Background: Inter-hospital transfer (IHT), defined as the transfer of patients between acute care facilities, is a common practice. Despite assumptions that IHT is done to provide patients with necessary specialized care, the factors which drive patient transfer are highly variable in ways that are not fully explained by differences in patients or hospitals. As such, there may be some IHT patients that are exposed to the risks of discontinuity of care without clear benefit, i.e., inappropriate transfers.

Purpose: To utilize diverse multi-stakeholder input to develop a consensus definition for potentially inappropriate inter-hospital transfers.

Description: During the first Aim of a 5-year study, we conducted seven 1-hour long focus groups between March and June 2023 involving 40 total participants from 13 tertiary care hospitals and affiliate referral hospitals geographically dispersed across the United States. Each focus group included 6-8 participants including at least one member from each of the following stakeholder groups: Patient and Family Advisory Council (PFAC) member; accepting clinician from a tertiary care center; transferring clinician from an affiliate referral hospital; and hospital/healthcare system leadership (Chief Operating Officer, Transfer Center Manager etc.). Discussions centered around selected IHT patient case examples and used semi-structured discussion guides to gather the perspectives of each stakeholder on the potential benefits and risks of each transfer. Discussions also incorporated consideration of environmental factors that may influence transfer (e.g., organizational/institutional relationships), potential alternatives to IHT (e.g., tele-consults), and consideration of risks of non-transfer (e.g., patient/family dissatisfaction). Sessions were recorded, transcribed and coded into major- and sub-themes by four reviewers, using a constant comparison, grounded theory approach. The final coded themes and definitions are shown in Table 1. We utilized these coded themes to modify and finalize an adjudication tool that will be used to conduct chart adjudications in the second aim of this study; this will involve targeted chart review of 1800 patient transfers to 18 geographically diverse tertiary care hospitals across the US (including the 13 hospitals involved above) to determine the prevalence of potentially inappropriate IHT. All coded themes were incorporated through the entirety of the adjudication tool. The consensus definition for potentially inappropriate IHT was incorporated within the concluding adjudication tool questions pertaining to the necessity, urgency, and appropriateness of IHT (Figure 1).

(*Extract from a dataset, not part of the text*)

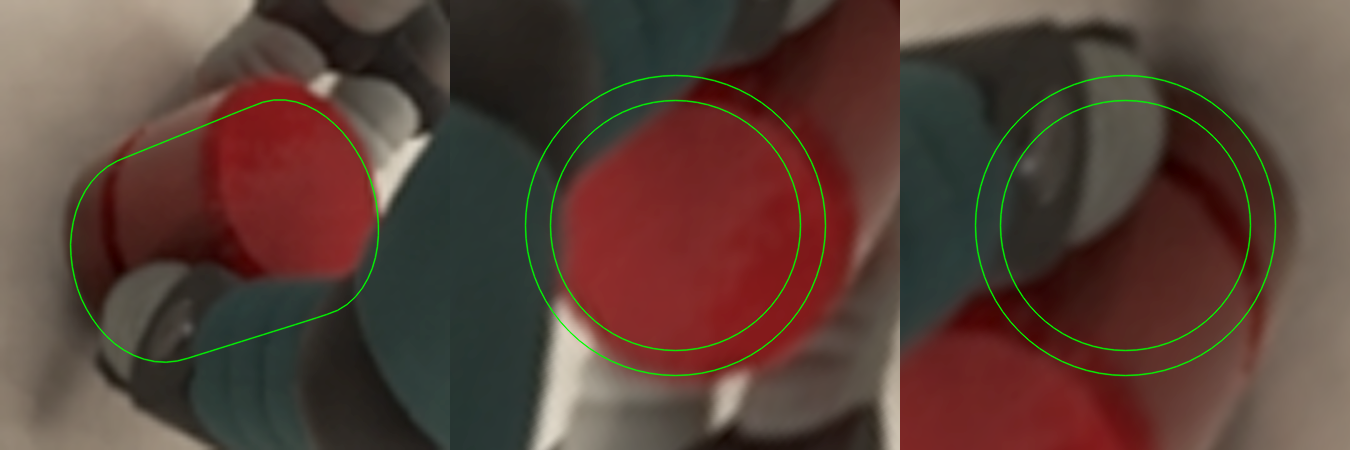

Conclusions: Based on the insight gained from diverse, geographically dispersed stakeholders in IHT, we have developed a consensus definition of potentially inappropriate IHT which has been incorporated into a finalized adjudication tool. Next steps include conducting targeted chart reviews on 1800 patient transfers across the country to determine the prevalence of inappropriate IHT and utilizing these data and ongoing stakeholder input to create best practice recommendations for the prevention of inappropriate IHT.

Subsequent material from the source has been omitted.